I Graduated Twice In The Middle Of A Pandemic...
As someone who graduated in the middle of the pandemic, there were definitely pros and cons. The pros? My university decided on a no detriment policy. This meant that we couldn’t get a grade lower than what we had already achieved in the previous year. Mind you, my grades for the second year was exactly what I had worked and hoped for. This was the news I never knew I needed to hear. In the third year of my degree when the pandemic hit, I was pretty demotivated, to say the least. The situation was all so odd but so was it for the rest of the world. The no detriment policy definitely helped but what was next? Employment in this economy? What a joke.
The cons of graduating in the middle of a pandemic clearly outweighed the pros. I had no job prospects in sight because almost every sector I knew was firing, not hiring. I was stuck between a hard place and a rock, my visa was about to expire and if I couldn’t find a job that was willing to offer me a Tier 2 Work Visa, I was bound for a flight home. I was determined to stay but the only way I knew how was to do a masters. Honestly, this was never a plan of mine. Growing up, I knew I’d stop at a degree because as much as I wasn’t bad at school, I didn’t necessarily like it enough to continue advancing my education. However, desperate times called for desperate needs and so I enrolled.

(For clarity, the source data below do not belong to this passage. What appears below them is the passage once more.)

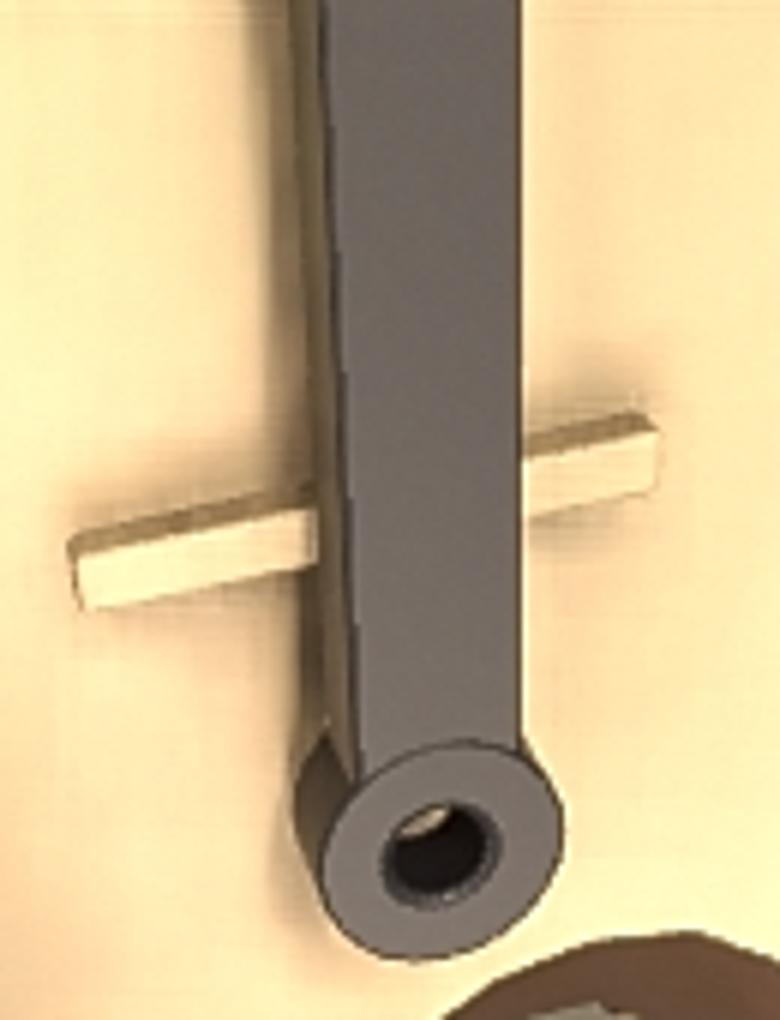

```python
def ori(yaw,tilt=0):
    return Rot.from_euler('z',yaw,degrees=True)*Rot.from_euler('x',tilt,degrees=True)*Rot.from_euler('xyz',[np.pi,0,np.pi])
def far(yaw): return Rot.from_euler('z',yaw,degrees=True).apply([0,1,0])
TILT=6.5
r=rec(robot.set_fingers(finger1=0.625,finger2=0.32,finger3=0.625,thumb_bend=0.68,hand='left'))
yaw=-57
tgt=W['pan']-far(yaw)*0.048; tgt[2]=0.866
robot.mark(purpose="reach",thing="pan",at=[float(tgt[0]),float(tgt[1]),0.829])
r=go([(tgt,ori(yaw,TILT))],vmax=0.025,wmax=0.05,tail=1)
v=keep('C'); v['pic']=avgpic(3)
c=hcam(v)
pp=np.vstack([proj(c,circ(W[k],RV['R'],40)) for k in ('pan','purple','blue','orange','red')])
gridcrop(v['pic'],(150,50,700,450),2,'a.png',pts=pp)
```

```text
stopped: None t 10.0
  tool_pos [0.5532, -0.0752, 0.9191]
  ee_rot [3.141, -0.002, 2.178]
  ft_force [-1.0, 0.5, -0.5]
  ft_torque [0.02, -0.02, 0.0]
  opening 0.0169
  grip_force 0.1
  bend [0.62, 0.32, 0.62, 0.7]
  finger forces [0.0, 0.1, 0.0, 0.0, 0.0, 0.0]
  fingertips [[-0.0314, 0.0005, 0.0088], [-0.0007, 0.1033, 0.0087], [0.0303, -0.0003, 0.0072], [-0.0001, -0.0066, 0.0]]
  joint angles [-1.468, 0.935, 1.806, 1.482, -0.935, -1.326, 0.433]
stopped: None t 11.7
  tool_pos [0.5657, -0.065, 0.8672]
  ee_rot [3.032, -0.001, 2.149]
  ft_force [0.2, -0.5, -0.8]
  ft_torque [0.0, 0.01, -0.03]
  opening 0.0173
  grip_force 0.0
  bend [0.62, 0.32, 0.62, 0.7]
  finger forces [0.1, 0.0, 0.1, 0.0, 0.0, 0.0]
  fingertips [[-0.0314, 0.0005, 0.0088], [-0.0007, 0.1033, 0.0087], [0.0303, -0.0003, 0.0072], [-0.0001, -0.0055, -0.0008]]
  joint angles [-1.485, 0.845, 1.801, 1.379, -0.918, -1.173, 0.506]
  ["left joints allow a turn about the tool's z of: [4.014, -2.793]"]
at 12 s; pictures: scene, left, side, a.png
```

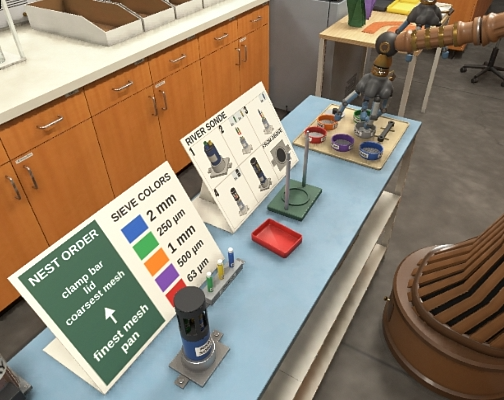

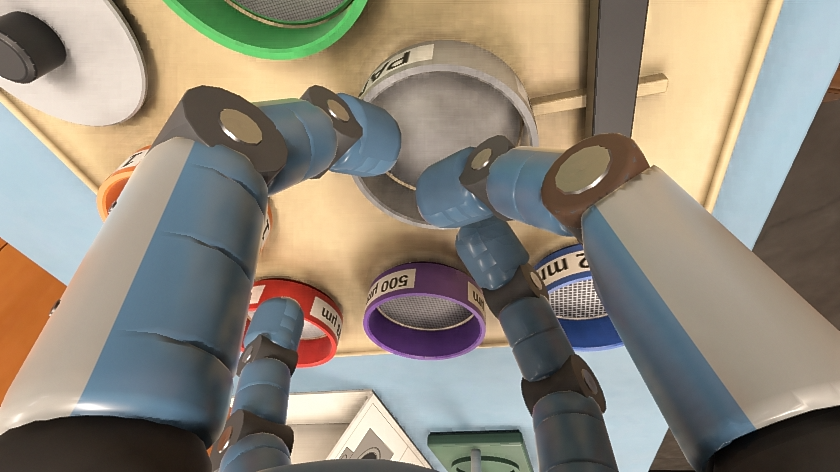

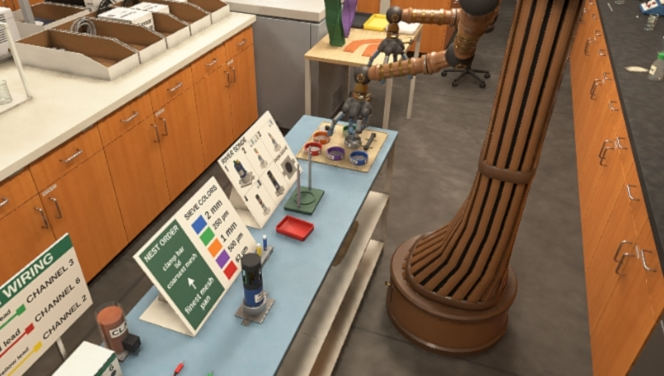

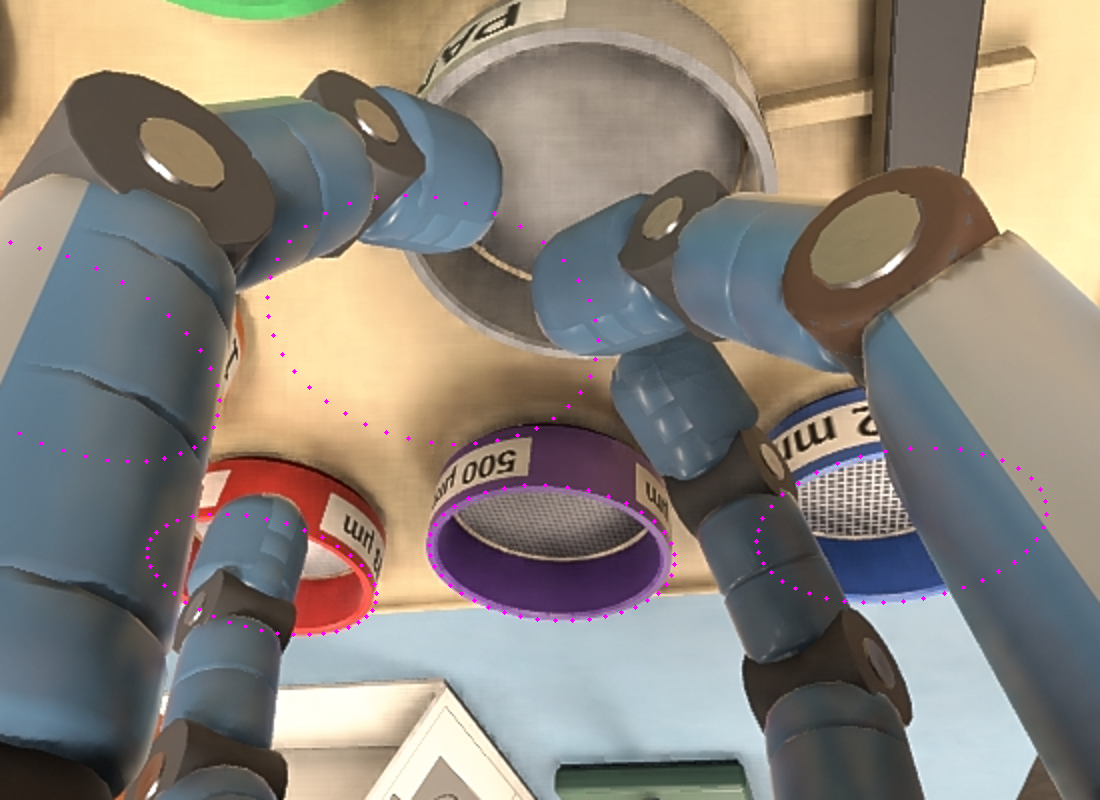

It would have never happened if not for my parents doting support so I’m thankful that they’re always down for whatever and working hard to provide me with the resources I need.

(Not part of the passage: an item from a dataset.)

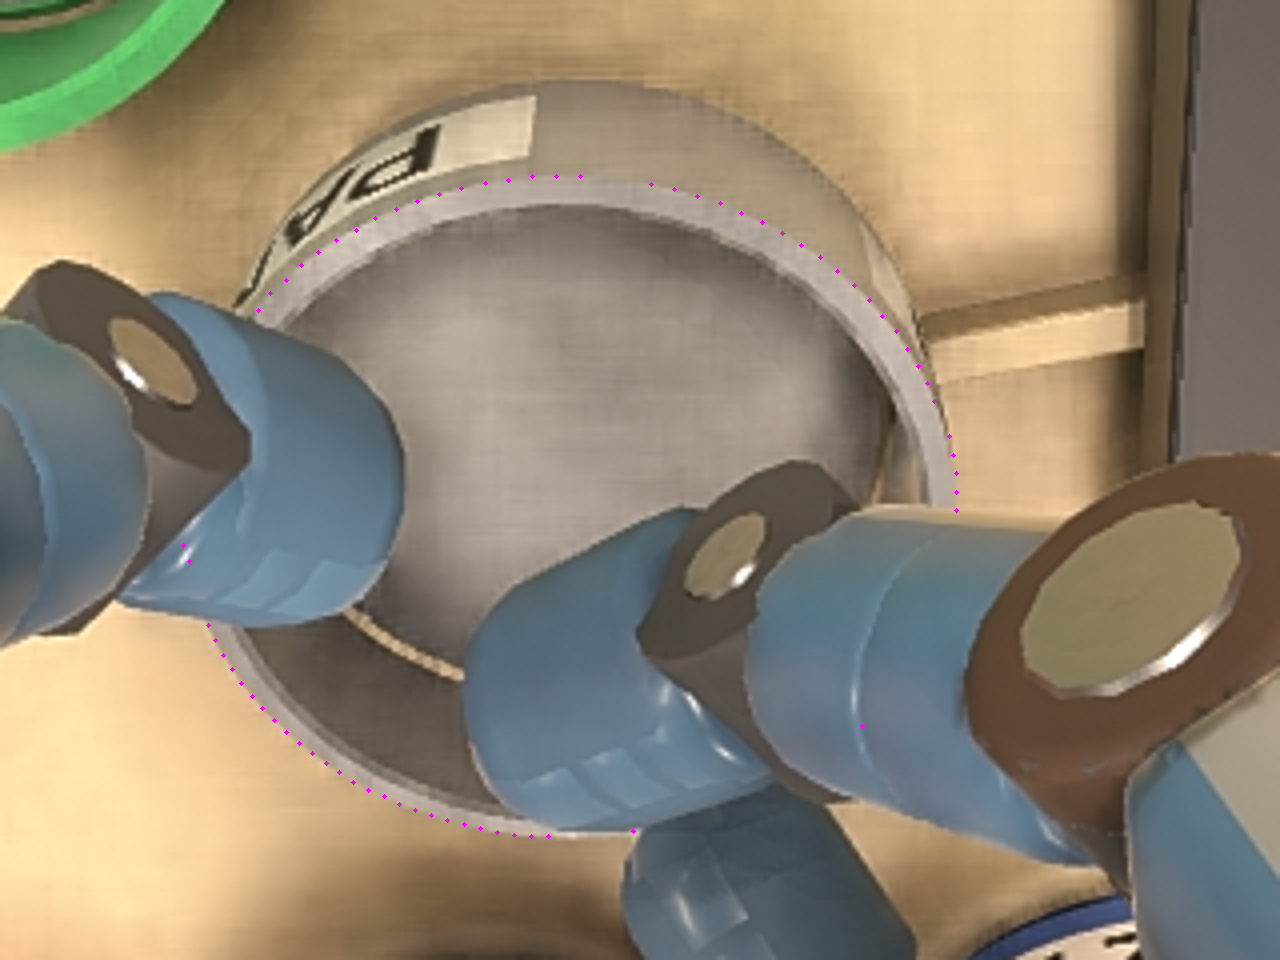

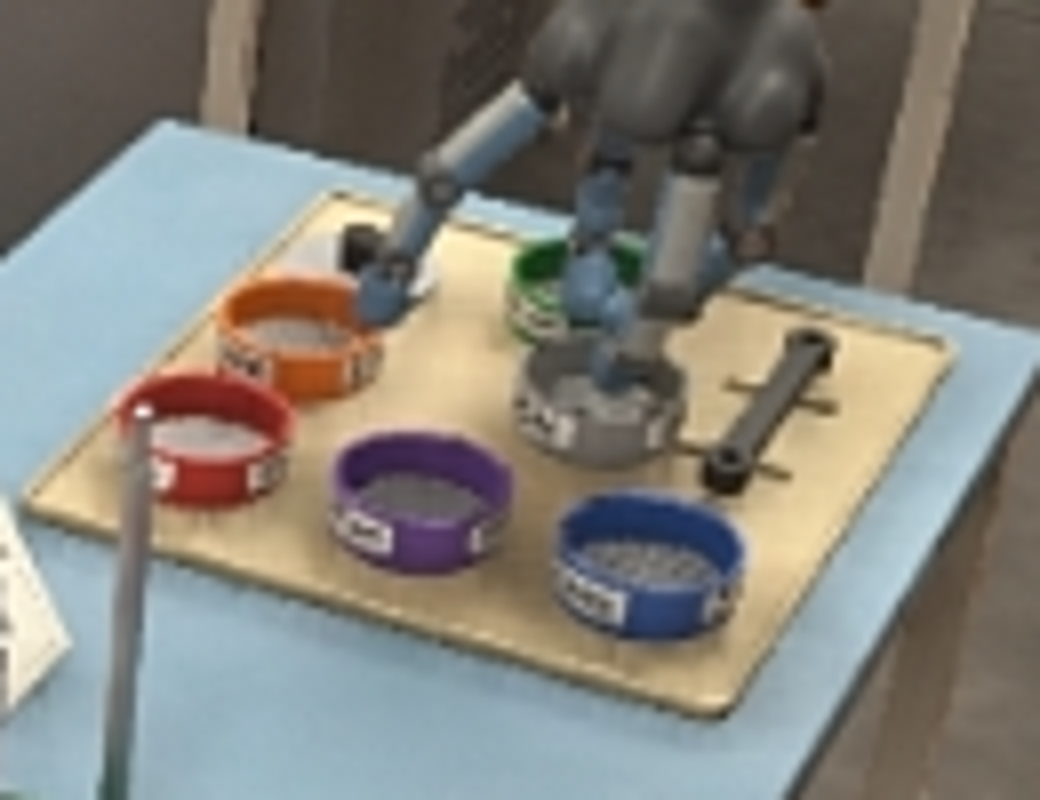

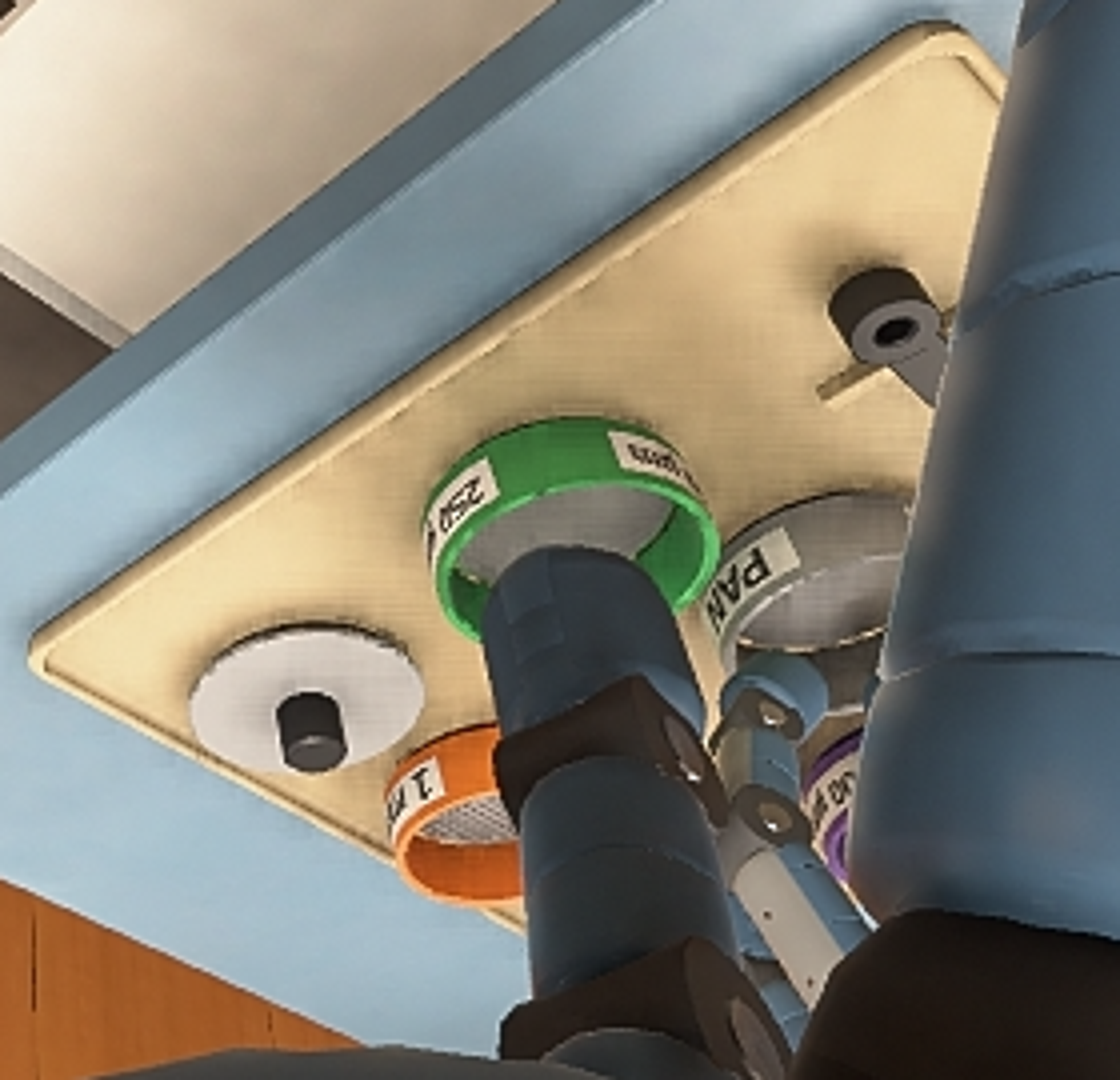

After completing my BA in Journalism & Public Relations at UWE Bristol, I got accepted to do an MSc in Gender & International Relations at the University of Bristol. I didn’t have to move and I wasn’t planning to anyway. Felix was still finishing the final year of his degree and I guess one of the reasons why I did a masters was to buy time so that we could be together. It is now almost 2 years from my first “graduation” and I have just handed in my master’s dissertation. I am officially done with university and I can confirm I will not be doing a PhD if the pandemic worsens. I don’t think I could live with myself, spending all that time and money on something I’m not even passionate about pursuing. It has been a long ride and to be honest, I did not have much of a pleasant experience in university. One was cut short and another was completely online, there’s no redoing the supposed “best years of my life” but I guess it may very well be yet to come. Onwards and upwards from here!